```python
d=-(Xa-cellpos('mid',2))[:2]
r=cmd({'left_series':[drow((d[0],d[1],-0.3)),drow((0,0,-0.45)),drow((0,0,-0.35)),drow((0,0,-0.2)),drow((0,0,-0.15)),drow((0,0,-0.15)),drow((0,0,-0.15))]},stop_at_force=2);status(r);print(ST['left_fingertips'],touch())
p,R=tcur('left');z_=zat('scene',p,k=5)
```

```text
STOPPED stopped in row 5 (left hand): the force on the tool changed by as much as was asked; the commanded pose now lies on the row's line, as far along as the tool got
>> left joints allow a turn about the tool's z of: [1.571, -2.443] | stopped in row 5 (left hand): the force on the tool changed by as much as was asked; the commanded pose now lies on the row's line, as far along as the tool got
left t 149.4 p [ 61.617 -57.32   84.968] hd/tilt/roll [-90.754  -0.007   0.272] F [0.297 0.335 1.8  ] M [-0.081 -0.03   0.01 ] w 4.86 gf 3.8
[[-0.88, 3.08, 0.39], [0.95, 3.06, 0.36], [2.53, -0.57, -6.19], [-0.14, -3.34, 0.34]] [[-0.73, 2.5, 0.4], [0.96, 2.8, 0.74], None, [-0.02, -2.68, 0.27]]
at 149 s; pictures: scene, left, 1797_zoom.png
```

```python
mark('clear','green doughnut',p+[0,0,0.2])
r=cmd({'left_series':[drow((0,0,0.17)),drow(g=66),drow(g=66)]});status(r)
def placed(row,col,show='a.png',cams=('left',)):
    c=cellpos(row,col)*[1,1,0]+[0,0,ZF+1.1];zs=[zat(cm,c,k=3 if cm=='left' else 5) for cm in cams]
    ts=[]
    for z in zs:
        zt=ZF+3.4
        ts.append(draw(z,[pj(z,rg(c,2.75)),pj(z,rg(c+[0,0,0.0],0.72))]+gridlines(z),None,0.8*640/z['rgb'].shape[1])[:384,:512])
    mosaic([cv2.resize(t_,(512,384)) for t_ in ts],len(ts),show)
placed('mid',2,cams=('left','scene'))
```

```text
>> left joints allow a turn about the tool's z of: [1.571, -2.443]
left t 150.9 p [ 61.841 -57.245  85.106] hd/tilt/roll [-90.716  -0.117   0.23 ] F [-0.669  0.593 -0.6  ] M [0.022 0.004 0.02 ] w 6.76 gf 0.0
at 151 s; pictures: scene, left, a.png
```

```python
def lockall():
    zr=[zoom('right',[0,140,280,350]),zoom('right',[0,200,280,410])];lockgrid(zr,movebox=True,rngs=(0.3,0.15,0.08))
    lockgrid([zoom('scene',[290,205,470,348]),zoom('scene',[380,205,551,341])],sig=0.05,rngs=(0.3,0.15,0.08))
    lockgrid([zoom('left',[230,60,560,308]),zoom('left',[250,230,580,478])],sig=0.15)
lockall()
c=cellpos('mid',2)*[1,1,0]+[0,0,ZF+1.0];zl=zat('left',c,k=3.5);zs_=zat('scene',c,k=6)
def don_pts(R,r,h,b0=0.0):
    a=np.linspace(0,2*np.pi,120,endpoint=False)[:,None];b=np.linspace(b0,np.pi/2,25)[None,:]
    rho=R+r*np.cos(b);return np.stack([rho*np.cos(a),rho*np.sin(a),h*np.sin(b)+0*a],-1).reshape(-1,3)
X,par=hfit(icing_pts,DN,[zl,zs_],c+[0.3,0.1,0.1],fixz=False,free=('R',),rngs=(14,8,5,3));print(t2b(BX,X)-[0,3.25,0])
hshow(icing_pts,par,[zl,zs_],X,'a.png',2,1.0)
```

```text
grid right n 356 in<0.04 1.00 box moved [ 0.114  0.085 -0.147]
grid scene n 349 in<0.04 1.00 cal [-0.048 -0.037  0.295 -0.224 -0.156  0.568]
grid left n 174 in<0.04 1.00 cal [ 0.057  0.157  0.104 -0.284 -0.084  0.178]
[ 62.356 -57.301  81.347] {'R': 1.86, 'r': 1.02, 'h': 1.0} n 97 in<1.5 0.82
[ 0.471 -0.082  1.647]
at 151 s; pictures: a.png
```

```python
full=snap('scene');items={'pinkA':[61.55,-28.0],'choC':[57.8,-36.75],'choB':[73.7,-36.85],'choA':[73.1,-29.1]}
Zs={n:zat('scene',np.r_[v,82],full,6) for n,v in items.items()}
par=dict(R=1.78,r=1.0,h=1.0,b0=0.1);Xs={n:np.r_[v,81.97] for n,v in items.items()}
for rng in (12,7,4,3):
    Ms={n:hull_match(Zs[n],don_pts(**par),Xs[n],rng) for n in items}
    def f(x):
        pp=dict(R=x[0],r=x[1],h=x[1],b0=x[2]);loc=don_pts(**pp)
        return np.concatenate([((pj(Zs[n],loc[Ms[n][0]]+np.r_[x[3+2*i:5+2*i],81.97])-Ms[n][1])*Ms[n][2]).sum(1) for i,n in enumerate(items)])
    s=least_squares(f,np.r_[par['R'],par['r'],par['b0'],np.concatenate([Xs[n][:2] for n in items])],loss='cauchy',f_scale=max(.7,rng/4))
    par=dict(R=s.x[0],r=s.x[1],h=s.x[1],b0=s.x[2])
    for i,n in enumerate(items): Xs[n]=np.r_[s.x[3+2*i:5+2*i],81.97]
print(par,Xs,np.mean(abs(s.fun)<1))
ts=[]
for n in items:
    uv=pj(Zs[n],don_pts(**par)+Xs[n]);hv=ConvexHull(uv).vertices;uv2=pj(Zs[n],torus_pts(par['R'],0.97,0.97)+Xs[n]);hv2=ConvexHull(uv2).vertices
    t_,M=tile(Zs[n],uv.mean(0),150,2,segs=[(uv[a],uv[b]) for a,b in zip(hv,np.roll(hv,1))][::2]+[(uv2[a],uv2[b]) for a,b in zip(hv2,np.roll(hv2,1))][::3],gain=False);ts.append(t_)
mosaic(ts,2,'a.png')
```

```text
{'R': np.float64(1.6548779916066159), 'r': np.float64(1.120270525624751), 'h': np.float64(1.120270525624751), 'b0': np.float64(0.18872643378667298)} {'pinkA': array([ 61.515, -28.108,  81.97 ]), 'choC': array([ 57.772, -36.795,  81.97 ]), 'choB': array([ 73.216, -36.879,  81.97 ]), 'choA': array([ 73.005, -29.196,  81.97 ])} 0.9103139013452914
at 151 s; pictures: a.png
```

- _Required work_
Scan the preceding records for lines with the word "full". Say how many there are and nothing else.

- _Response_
2